Arriving at St. Pancras International in London on a busy Saturday morning, was something of a culture shock. Searcys Champagne Bar was overflowing with guests enjoying a glass or two before embarking on the Eurostar to Paris. The vibe was infectious, filling this part of this marvelous architectural masterpiece. Before embarking on my own train for a slightly less glamorous destination, Nottingham, I rambled around the concourse, head tilted upwards taking in this breathtaking spectacle. St. Pancras International has successfully combined the romance of the railway station with a retail experience second to none. Quite rightly, St. Pancras International has been crowned the UK´s “Great Place for 2015”.

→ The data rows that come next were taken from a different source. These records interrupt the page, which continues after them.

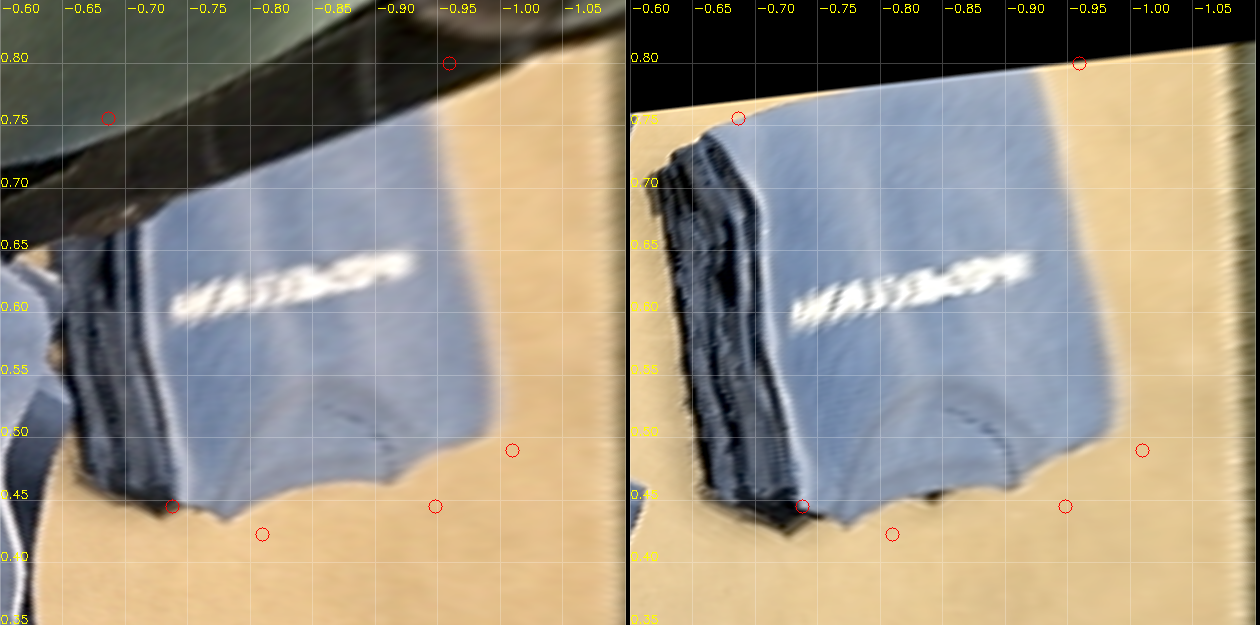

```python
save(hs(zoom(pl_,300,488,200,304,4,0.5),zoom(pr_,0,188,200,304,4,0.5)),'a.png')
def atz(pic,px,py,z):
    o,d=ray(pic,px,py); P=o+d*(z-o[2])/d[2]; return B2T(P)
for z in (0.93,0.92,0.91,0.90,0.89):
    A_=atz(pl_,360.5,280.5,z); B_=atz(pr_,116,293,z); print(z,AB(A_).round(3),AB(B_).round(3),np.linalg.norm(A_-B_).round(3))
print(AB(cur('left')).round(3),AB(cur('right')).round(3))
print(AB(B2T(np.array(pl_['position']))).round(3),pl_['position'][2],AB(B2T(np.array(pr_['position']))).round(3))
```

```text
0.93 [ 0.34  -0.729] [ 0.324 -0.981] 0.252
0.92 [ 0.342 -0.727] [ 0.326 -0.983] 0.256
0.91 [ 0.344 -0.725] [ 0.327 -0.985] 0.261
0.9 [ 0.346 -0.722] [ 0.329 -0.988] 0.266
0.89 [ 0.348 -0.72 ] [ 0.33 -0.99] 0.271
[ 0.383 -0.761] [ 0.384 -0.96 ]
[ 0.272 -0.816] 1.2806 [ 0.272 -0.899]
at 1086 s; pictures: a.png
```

Leaving the station for the north, I began contemplating how Copenhagen´s Central Station has struggled finding the balance as a hub for the 90.000 souls that pass through daily and as a retail experience worth visiting. The building may not be as imperious as it´s counterpart in London, however it does boast a wealth of detail, which the latest addition Mad Cooperativet, Food Cooperative exploits wonderfully. This new concept from Coop enhances the best from all of its different supermarket brands, focusing on local organic products presented in a location that reminds me of Whole Foods and Dean & Delucca in New York, a comparison to be proud off. As part of the Food Cooperative, Meyers, Copenhagen`s master baker bar none, has allied himself to this project, which is interesting as the man himself is embarking on an ambitious project, a food pavilion in the Vanderbilt Hall at Grand Central Station opening in November this year. New York commuters can look forward to a Nordic experience, both for the eye and the taste buds.
Hopefully this focus on one corner of Copenhagen´s Central Station can motivate the powers that be to upgrade the rest of the building, providing the city with yet another public space worth visting.